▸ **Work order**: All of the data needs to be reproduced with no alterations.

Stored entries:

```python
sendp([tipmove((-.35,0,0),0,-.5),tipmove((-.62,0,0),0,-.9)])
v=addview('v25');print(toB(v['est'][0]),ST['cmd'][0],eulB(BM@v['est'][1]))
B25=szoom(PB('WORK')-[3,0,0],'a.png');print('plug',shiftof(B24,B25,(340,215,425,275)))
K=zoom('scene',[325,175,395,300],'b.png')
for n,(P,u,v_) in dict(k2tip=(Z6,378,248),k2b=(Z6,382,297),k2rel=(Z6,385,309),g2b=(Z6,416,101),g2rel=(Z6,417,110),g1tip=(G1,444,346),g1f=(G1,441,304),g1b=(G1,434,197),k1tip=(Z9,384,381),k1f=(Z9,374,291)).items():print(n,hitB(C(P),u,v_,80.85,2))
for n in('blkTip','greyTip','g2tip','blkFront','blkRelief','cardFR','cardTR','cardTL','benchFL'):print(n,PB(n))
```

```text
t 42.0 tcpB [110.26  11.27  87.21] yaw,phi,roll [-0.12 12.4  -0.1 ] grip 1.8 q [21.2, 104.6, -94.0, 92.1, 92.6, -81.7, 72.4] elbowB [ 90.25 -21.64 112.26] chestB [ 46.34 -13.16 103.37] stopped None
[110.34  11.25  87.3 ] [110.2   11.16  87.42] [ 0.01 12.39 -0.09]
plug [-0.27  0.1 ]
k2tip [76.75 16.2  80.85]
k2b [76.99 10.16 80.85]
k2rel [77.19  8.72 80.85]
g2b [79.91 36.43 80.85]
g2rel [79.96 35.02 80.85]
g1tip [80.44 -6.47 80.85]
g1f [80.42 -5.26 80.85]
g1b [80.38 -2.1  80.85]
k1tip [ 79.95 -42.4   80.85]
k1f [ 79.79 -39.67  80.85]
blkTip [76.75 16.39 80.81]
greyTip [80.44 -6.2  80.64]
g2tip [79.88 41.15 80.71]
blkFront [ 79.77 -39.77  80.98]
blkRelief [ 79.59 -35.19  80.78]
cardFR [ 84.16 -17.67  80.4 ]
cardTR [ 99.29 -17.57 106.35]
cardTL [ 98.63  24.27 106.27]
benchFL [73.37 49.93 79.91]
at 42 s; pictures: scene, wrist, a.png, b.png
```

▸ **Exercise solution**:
```python
sendp([tipmove((-.35,0,0),0,-.5),tipmove((-.62,0,0),0,-.9)])
v=addview('v25');print(toB(v['est'][0]),ST['cmd'][0],eulB(BM@v['est'][1]))
B25=szoom(PB('WORK')-[3,0,0],'a.png');print('plug',shiftof(B24,B25,(340,215,425,275)))
K=zoom('scene',[325,175,395,300],'b.png')
for n,(P,u,v_) in dict(k2tip=(Z6,378,248),k2b=(Z6,382,297),k2rel=(Z6,385,309),g2b=(Z6,416,101),g2rel=(Z6,417,110),g1tip=(G1,444,346),g1f=(G1,441,304),g1b=(G1,434,197),k1tip=(Z9,384,381),k1f=(Z9,374,291)).items():print(n,hitB(C(P),u,v_,80.85,2))
for n in('blkTip','greyTip','g2tip','blkFront','blkRelief','cardFR','cardTR','cardTL','benchFL'):print(n,PB(n))
```

```text
t 42.0 tcpB [110.26  11.27  87.21] yaw,phi,roll [-0.12 12.4  -0.1 ] grip 1.8 q [21.2, 104.6, -94.0, 92.1, 92.6, -81.7, 72.4] elbowB [ 90.25 -21.64 112.26] chestB [ 46.34 -13.16 103.37] stopped None
[110.34  11.25  87.3 ] [110.2   11.16  87.42] [ 0.01 12.39 -0.09]
plug [-0.27  0.1 ]
k2tip [76.75 16.2  80.85]
k2b [76.99 10.16 80.85]
k2rel [77.19  8.72 80.85]
g2b [79.91 36.43 80.85]
g2rel [79.96 35.02 80.85]
g1tip [80.44 -6.47 80.85]
g1f [80.42 -5.26 80.85]
g1b [80.38 -2.1  80.85]
k1tip [ 79.95 -42.4   80.85]
k1f [ 79.79 -39.67  80.85]
blkTip [76.75 16.39 80.81]
greyTip [80.44 -6.2  80.64]
g2tip [79.88 41.15 80.71]
blkFront [ 79.77 -39.77  80.98]
blkRelief [ 79.59 -35.19  80.78]
cardFR [ 84.16 -17.67  80.4 ]
cardTR [ 99.29 -17.57 106.35]
cardTL [ 98.63  24.27 106.27]
benchFL [73.37 49.93 79.91]
at 42 s; pictures: scene, wrist, a.png, b.png
```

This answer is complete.